飯館の人々のおにぎりが救う


 東日本で記録的な大雪となった先週末、福島市郊外の国道4号でも立ち往生したトラックや乗用車が行き場を失い、ドライバーは食べるものもなく途方に暮れていました。そこへ炊きたてのおにぎりを差し入れに来たのは、沿道の仮設住宅に暮らす福島県飯舘村民でした。持病のため運転席で意識を失いかけていた人が、温かいおにぎりで命拾いしたそうです。東京電力福島第1原発事故に伴う避難が3年近く続く村民たちは「これまで国内外からさまざまな支援を受けてきた、ほんの恩返し」と謙虚に振り返っています。
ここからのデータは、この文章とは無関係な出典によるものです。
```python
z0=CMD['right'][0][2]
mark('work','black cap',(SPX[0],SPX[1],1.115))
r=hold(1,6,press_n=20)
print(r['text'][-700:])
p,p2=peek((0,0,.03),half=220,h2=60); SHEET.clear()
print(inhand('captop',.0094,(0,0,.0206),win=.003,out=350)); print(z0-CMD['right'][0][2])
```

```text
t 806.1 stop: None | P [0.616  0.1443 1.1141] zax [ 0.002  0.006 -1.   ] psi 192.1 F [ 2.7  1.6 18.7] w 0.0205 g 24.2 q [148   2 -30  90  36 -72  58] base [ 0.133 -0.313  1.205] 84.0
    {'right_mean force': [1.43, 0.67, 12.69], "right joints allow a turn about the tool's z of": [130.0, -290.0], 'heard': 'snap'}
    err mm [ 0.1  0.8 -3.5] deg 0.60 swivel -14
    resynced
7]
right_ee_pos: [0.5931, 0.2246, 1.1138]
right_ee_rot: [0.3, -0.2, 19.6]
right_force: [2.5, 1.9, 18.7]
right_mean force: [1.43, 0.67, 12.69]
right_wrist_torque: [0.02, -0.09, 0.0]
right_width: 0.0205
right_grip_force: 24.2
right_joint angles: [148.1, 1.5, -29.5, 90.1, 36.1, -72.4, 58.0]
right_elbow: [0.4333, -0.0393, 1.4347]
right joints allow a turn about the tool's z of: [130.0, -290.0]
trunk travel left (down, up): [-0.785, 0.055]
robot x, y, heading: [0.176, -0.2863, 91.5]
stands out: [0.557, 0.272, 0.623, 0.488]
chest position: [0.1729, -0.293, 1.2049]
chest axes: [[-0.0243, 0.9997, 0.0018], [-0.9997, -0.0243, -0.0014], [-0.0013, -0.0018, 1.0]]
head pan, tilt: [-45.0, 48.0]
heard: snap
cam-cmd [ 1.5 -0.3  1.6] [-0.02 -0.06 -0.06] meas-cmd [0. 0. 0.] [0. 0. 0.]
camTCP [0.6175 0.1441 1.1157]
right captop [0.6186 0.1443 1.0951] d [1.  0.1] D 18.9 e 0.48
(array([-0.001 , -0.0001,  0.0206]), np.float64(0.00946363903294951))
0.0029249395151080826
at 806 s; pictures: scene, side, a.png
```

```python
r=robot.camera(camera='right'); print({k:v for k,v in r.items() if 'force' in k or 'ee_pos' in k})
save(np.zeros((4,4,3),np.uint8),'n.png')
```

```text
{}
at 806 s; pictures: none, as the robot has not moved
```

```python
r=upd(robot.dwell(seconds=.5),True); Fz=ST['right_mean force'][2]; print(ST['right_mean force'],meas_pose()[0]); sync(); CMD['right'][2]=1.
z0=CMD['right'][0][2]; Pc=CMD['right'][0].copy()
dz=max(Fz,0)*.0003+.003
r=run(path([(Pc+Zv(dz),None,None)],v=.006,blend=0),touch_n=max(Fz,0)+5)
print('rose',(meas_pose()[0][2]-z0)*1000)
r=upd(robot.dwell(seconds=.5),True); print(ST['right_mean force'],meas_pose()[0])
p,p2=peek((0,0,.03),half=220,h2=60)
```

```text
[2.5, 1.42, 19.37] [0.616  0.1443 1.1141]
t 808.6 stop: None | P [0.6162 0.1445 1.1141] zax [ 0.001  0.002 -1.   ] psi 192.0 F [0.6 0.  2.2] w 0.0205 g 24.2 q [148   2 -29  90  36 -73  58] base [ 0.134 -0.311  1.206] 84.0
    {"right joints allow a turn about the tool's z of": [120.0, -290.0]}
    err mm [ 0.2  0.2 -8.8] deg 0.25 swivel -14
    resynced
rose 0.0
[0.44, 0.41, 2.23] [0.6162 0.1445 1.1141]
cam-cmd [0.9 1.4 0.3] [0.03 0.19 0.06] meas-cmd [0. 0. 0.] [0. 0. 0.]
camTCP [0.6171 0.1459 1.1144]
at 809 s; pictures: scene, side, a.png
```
 福島県三春町のトラック運転手増子徳隆さん(51歳)は土曜日の15日午前、福島市への配送を終え、郡山市の会社に戻る途中でした。激しく降り続く雪で国道は大渋滞。福島市松川町付近で車列は全く動かなくなってしまいました。
 ペットボトルの水とお茶だけで一昼夜をしのいだ増子さんですが、翌16日、持病の糖尿の影響で低血糖状態に陥り、意識が遠のきました。ふと気付くと、車の窓をノックする音がしました。「おにぎり食べて」と差し出されました。
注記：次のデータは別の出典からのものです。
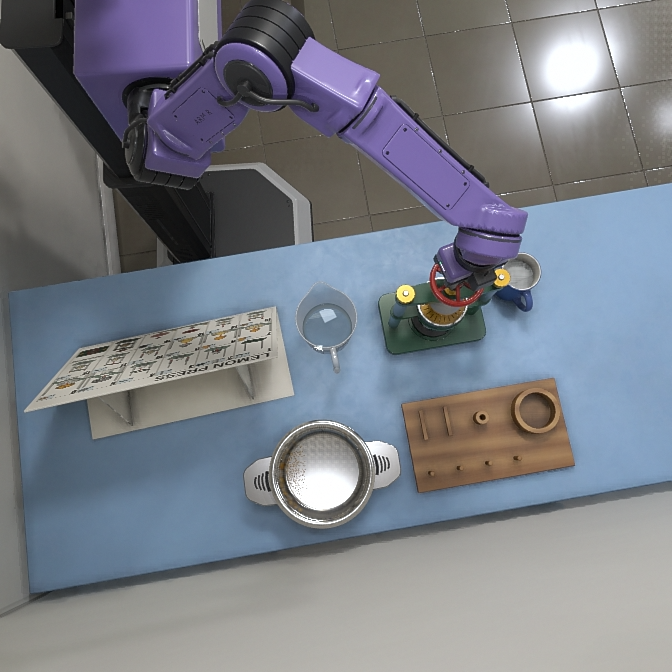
 誰だろうと不思議に思い、言葉を交わすと、国道を見下ろす高台にある飯舘村仮設住宅の人たちでした。前日から同じ車がずらりと止まり続けていることに女性たちが気付き、自治会長に炊き出しを提案したそうです。富山県高岡市のお寺から支援物資として仮設に届いていたコシヒカリが1斗5升ありました。急きょ集会所で炊き、20人ほどが自室からのりと梅干しを持ち寄って約300個握りました。

 炊きたてだから冷めないようにと発泡スチロールの箱に入れ、1メートル近い積雪をかき分けて国道沿いを歩き、1台1台車をのぞき込んでは1人1個ずつ渡して回りました。

 おにぎりを口にした増子さんは、おかげで意識もしっかり戻りました。「もったいないから半分にして、時間を置いて食べました。温かくて、おいしくて、一生忘れられない。仮設で厳しい暮らしをしているだろうに、こうして人助けをしてくれるなんて、頭が下がります」と言っています。

 仮設の女性たちは増子さんのこの言葉を聞いて「お腹が減っているだろうからと軽い気持ちだったのに、病気の人が命救われたと感謝してくれているなんて」と、涙を流して感激しました。婦人会長の佐藤美喜子さん(62歳)は「震災からこれまで、私たちは数え切れないほど多くの人に助けられてきました。今回のことで、またあしたから頑張ろうと私たちにも励みになりました」と話してくれました。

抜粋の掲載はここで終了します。